A nice little ground fire every few decades cleans house in the forest. It burns the grass and brush, and maybe some smaller trees — the "ladder fuels" that might carry a fire up into the tree canopy. Those canopy fires are the worst kind — they kill forests.
But scientists are discovering that some trees in the West that previously would survive and thrive with small fires are now losing their ability to do so.
Phillip van Mantgem, a research ecologist with the U.S. Geological Survey, has found a pattern to explain why.
"As we came across areas that were warmer relative to the long-term average, they had a higher chance of mortality, those trees, after they got burned," van Mantgem says.
Trees are no strangers to heat and drought — they're pretty tough. But van Mantgem found that the kind of heat we're seeing in the West recently has made some trees vulnerable, even in small fires.
How that works isn't exactly clear.

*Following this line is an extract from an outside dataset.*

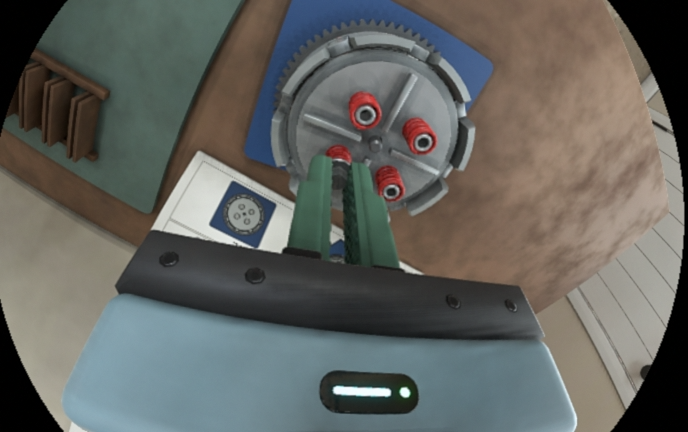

Van Mantgem says it appears that drought and heat can create air bubbles inside the trees, like the air bubbles that sometimes jam up an engine's fuel system.
"A tree will essentially have a bunch of tubes, a bunch of straws going through them, from the roots up to the leaves, and it's pulling water through its tubes," he says. "And then if you get an air bubble in there, it won't pull water anymore."
Van Mantgem found this fire vulnerability across numerous national parks in the West, including Colorado, Arizona, New Mexico and Oregon. He found that small, controlled fires set on purpose to help forests were killing trees that normally would have survived.
Scientists say this doesn't bode well for western forests. Lots of computer models of future climate agree that the West will get hotter. And while both heat and drought are implicated here, van Mantgem says temperature is the main culprit.
David Breshears, an ecologist at the University of Arizona, explains that areas can have a decent amount of rainfall, but how much of it the trees actually get depends a lot on how thirsty the atmosphere is and how much moisture the air wants to suck out of the ground.
"And as temperature goes up," Breshears explains, "that demand gets higher, and it makes it much tougher for the trees."
The research is described in the journal Ecology Letters, and Breshears says the breadth of the area studied suggests that this is not an isolated phenomenon.
"It's just another domino in the whole pileup of events that are happening in the West," he says. "These western forests are getting hammered over and over again."
Breshears and other ecologists say that if these forests get hammered enough, they could be replaced with shrubs and other more fire-tolerant species.
"If we have a lot more mortality after these wildfires, that changes what those landscapes are going to look like in the future," he says.